The ACLU sent the letter on behalf of La Mirada resident Rob Anders, a longtime airline industry employee, who won round-trip domestic airfare on Northwest Airlines for him and a companion at his company holiday party last December. But when he tried to redeem the tickets for himself and his registered domestic partner, Northwest refused.
“What happened to Mr. Anders and his partner violates California law and is clearly discriminatory,” said Christine P. Sun, ACLU of Southern California staff attorney. “We are asking that the company not discriminate on the basis of sexual orientation or marital status and honor Mr. Anders’ ticket for him and a companion.”
Anders, who has lived with his partner for 15 years, had been planning to use the tickets to visit his 89-year-old mother in Florida for a family reunion last month. “I felt terrible,” he said. “I thought what they were doing was unfair.”
A representative from Northwest Airlines told Anders that the airline would only recognize a spouse, another airline employee, or a dependent child as a companion. The representative specifically stated Northwest Airlines would not recognize a registered domestic partner as a “spouse” for the tickets.
In its letter to Northwest, the ACLU said that the Unruh Civil Rights Act, part of California law,”mandates ‘full and equal accommodations, advantages, facilities, privileges, or services in all business establishments of every kind whatsoever’ without regard to sexual orientation or marital status.”

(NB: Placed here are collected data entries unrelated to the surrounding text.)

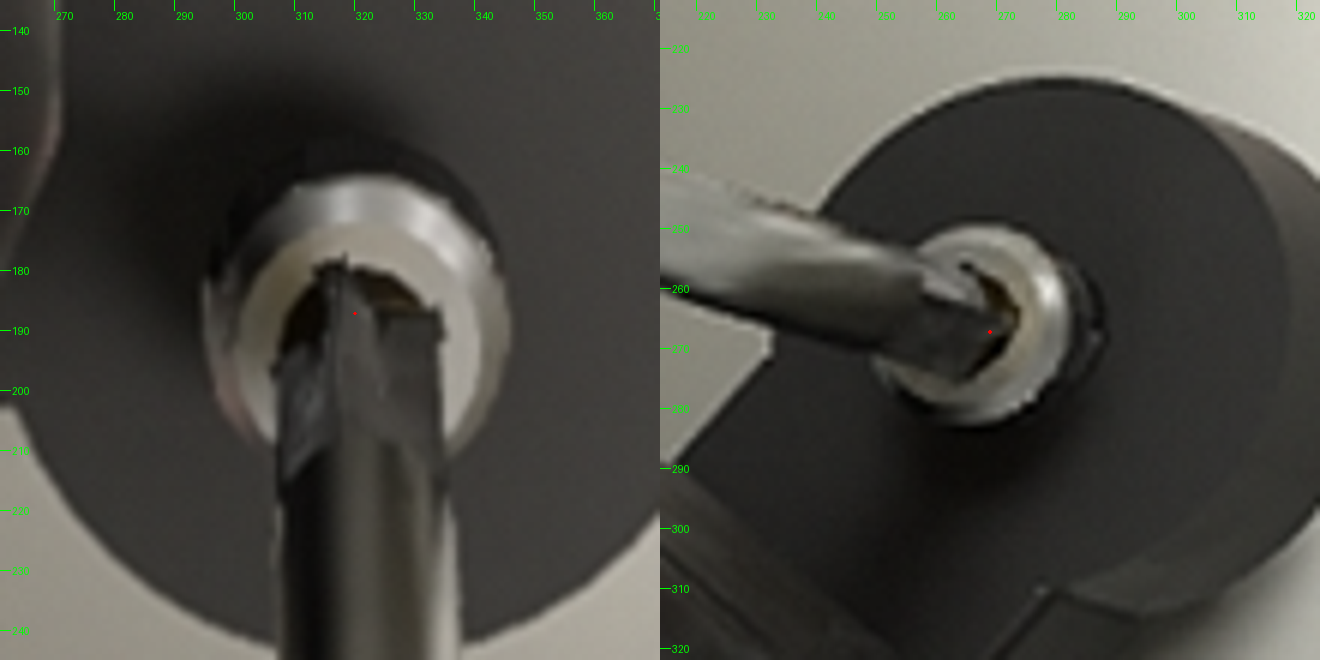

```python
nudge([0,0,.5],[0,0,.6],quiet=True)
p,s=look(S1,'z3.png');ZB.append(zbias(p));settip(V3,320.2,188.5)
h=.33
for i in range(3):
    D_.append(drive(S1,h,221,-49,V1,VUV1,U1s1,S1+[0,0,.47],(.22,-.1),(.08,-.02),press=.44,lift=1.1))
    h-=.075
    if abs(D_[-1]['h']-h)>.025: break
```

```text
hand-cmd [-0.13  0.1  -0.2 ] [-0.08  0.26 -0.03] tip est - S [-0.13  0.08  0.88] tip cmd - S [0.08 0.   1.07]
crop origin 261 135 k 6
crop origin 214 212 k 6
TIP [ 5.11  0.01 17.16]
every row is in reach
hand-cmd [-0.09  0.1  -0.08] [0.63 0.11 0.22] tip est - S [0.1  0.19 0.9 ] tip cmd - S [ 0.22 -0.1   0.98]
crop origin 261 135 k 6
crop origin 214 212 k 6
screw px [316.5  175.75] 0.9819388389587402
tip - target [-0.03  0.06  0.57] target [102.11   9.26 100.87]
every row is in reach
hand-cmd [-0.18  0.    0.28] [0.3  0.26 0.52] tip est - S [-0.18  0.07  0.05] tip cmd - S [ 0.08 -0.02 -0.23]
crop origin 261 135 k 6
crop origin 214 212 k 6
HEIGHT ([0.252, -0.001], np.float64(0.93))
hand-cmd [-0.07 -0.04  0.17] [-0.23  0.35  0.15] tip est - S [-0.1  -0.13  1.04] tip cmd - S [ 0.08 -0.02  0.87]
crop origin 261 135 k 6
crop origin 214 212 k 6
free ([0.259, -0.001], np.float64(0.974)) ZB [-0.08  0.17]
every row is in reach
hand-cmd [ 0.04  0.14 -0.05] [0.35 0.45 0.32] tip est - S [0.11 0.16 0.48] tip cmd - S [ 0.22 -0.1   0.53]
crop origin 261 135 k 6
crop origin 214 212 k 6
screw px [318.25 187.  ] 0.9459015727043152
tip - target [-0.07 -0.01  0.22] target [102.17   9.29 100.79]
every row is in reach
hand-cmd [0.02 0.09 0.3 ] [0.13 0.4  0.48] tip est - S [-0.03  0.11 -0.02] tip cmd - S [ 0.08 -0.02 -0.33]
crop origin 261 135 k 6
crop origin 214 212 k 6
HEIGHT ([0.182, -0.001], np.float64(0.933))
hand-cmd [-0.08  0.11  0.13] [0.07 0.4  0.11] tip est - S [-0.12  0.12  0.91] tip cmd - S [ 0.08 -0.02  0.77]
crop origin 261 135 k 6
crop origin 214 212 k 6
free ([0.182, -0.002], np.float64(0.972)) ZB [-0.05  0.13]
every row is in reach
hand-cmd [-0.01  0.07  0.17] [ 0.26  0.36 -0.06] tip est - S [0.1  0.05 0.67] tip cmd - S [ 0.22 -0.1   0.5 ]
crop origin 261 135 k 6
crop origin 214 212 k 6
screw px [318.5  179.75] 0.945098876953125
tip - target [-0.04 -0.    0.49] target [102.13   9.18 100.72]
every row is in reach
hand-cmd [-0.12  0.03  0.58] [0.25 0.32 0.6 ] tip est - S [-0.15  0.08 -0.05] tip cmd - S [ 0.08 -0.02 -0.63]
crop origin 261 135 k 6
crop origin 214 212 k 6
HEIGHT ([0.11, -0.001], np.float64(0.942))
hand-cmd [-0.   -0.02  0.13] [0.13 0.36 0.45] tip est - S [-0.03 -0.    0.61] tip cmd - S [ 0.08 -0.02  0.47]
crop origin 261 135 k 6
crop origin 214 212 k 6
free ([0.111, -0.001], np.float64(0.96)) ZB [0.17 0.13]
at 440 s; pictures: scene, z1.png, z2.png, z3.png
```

“Because same-sex couples who wish to marry cannot currently do so under California law, using marriage as a criterion discriminates on the basis of sexual orientation,” Sun said. “Northwest’s policy also discriminates on the basis of marital status because it does not permit unmarried heterosexual individuals to bring the companion of their choice.”
Anders, who is 60, has lived in Southern California since 1971. He and his partner Pat registered as domestic partners in California in 2004. Anders is part of many local civic groups and has traveled the world.